A multinacional farmacêutica Astra-Zeneca, que fabrica uma das drogas mais usadas contra o cancro da mama, lançou nos EUA a ideia de transformar Outubro no Mês de Alerta para o Cancro da Mama. A iniciativa acabou por ser copiada pelo Reino Unido e coincide com outras noutros países, como a Semana Europeia Contra o Cancro (no início daquele mês) e até o Dia Nacional Contra o Cancro da Mama em Portugal (31 de Outubro).
Há muitas empresas que se destacam pela simpatia pelo cancro da mama, diz Ehrenreich: "É possível 'fazer compras para a cura' durante uma semana em que a Saks doa dois por cento do valor das vendas para um fundo contra o cancro da mama; 'usar ganga para a cura', no Dia Nacional da Ganga Lee, quando pode ir de 'jeans' para o emprego se der um donativo de cinco dólares", relata.
"Há 2,2 milhões de mulheres que estão a passar por distintas fases do cancro da mama que, juntamente com a sua família, constituem um mercado significativo para tudo o que tenha que ver com o cancro da mama", afirma Ehrenreich. A indústria ligada ao cancro da mama movimenta anualmente entre 12 mil e 16 mil milhões de dólares (valor semelhante em euros), diz a jornalista, incluindo no lote cirurgias, quimioterapias, mamografias, centros de radioterapia e medicamentos.

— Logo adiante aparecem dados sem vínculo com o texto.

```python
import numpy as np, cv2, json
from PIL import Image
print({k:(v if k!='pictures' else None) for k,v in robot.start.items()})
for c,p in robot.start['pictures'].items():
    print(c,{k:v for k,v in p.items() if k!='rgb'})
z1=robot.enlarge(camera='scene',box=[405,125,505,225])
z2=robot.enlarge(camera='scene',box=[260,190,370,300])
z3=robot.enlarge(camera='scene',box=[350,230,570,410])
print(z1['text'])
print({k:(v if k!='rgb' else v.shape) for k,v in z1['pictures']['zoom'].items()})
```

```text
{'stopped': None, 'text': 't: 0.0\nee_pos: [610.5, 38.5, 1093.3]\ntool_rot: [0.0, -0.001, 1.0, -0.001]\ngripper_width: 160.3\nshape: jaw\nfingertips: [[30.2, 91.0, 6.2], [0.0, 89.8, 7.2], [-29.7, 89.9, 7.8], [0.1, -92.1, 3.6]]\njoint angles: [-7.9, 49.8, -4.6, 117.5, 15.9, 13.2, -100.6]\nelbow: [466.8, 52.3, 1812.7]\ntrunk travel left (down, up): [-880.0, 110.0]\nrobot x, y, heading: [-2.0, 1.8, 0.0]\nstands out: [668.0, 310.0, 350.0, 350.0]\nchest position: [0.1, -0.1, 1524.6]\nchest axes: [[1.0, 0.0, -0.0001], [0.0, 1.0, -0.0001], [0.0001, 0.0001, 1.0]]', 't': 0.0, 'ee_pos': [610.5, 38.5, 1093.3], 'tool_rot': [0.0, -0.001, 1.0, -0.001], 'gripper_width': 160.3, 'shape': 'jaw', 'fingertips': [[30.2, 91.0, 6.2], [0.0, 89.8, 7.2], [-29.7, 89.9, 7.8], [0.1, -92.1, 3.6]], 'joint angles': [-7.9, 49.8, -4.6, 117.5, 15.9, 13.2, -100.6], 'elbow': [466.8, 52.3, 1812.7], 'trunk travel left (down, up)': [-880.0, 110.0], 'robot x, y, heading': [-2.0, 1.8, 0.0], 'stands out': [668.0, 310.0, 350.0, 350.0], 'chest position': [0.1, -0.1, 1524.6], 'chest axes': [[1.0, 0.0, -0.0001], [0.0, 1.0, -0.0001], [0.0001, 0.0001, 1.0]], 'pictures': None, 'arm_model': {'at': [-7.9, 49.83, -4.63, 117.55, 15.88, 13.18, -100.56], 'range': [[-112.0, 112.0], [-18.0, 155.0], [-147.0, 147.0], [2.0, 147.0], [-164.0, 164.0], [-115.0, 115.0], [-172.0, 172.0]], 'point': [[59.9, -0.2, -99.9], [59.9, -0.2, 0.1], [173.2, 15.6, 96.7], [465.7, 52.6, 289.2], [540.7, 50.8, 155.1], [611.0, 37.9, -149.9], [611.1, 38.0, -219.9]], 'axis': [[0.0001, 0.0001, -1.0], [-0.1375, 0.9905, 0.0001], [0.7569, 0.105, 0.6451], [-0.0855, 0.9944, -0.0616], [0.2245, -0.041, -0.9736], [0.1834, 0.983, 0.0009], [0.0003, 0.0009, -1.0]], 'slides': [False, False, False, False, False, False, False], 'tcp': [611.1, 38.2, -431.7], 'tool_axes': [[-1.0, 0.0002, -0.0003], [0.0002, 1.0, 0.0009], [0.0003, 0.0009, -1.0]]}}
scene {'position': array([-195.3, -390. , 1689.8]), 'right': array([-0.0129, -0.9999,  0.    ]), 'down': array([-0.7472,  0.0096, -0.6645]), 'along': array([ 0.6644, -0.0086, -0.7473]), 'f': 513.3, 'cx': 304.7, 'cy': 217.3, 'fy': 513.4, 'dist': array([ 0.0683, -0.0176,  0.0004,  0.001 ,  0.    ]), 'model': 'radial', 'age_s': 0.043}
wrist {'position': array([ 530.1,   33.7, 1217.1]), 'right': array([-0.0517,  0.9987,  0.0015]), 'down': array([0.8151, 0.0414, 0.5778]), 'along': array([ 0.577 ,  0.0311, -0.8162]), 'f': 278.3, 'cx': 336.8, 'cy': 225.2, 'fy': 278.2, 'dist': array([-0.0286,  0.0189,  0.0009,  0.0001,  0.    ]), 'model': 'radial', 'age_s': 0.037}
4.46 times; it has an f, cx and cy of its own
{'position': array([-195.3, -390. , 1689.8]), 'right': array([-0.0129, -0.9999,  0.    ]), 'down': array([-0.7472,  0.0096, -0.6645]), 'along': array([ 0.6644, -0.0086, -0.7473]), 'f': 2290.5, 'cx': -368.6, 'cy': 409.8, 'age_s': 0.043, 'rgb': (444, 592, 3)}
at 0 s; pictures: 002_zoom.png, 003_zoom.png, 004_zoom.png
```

No entanto, o que mais afligiu Barbara Ehrenreich ao ser-lhe diagnosticado cancro da mama e ser inserida no sistema de apoio semi-oficial foi descobrir que as mulheres são reduzidas a um infantilismo insultuoso.
Para além de muitos ursinhos de peluche com lacinhos cor-de-rosa, há exemplos verdadeiramente ridículos. Ehrenreich cita um pacote de informação distribuído pela Fundação Libby Ross, que incluem um creme perfumado para o corpo, um livro de meditação para ajudar a suportar a quimioterapia, uma almofada cor-de-rosa de cetim, pastilhas de mentol, três pulseiras - e um caderno de linhas rosa que pode servir de diário ou para fazer desenhos, juntamente com uma caixa de lápis de cor. "Certamente que homens a quem foi diagnosticado cancro da mama não recebem carrinhos de brincar de presente", diz, ácida, Barbara Ehrenreich.